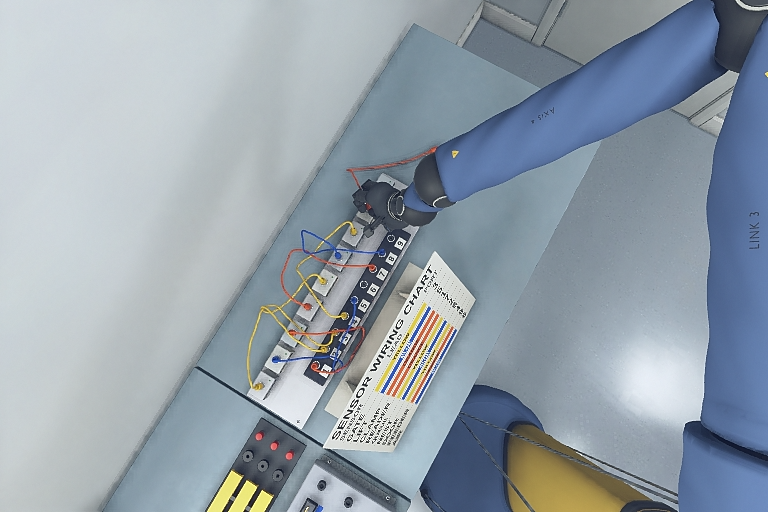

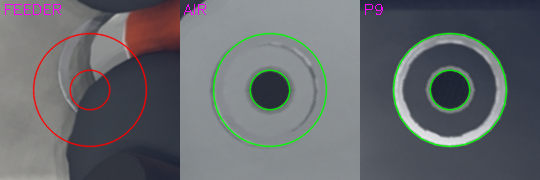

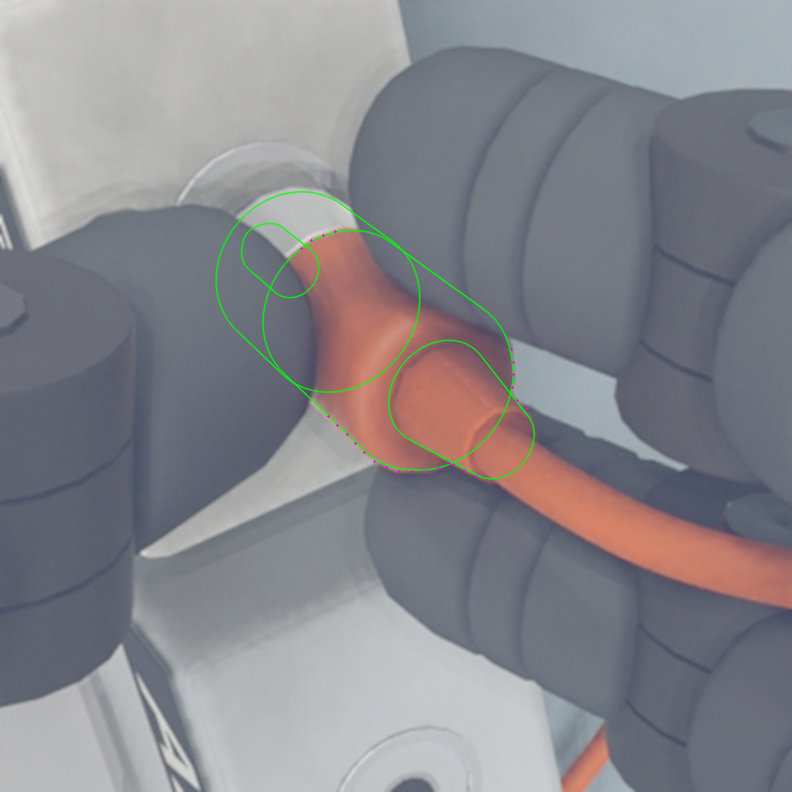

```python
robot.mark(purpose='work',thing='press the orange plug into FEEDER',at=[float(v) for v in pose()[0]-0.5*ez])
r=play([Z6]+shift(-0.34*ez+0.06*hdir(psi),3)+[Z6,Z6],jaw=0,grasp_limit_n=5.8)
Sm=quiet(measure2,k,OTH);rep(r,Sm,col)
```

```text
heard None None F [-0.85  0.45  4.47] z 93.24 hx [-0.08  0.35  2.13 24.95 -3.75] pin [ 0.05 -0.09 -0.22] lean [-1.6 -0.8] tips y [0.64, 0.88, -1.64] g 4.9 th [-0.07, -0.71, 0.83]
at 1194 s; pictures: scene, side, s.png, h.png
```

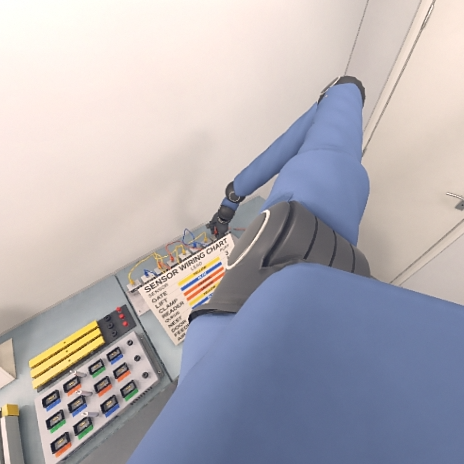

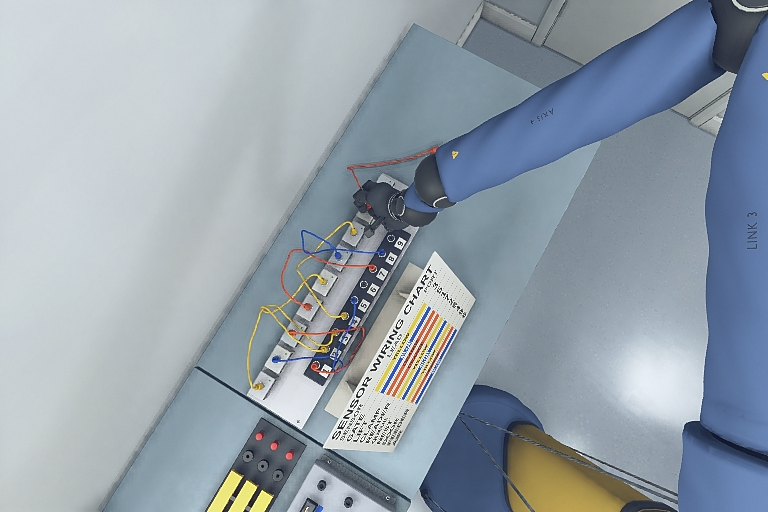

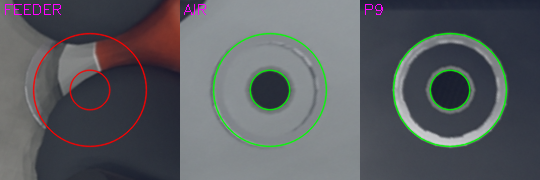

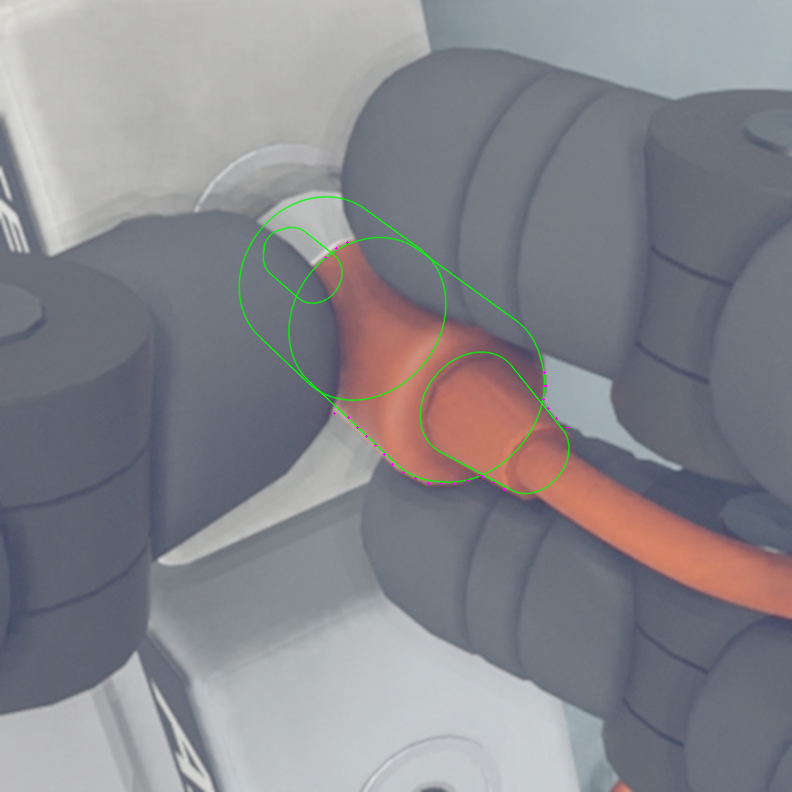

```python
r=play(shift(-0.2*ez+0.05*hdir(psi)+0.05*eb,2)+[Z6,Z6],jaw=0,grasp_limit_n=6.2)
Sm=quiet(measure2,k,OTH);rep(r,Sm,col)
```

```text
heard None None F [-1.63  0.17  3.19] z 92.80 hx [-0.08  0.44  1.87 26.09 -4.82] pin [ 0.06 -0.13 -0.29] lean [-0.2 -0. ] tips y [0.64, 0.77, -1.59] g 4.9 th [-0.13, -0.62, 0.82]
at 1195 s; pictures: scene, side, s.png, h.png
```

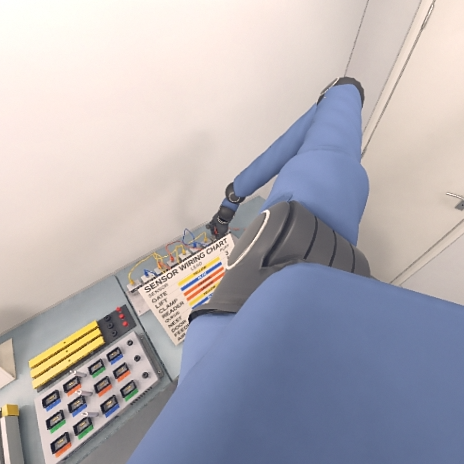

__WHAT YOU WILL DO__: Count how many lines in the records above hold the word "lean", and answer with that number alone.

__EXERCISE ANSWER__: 2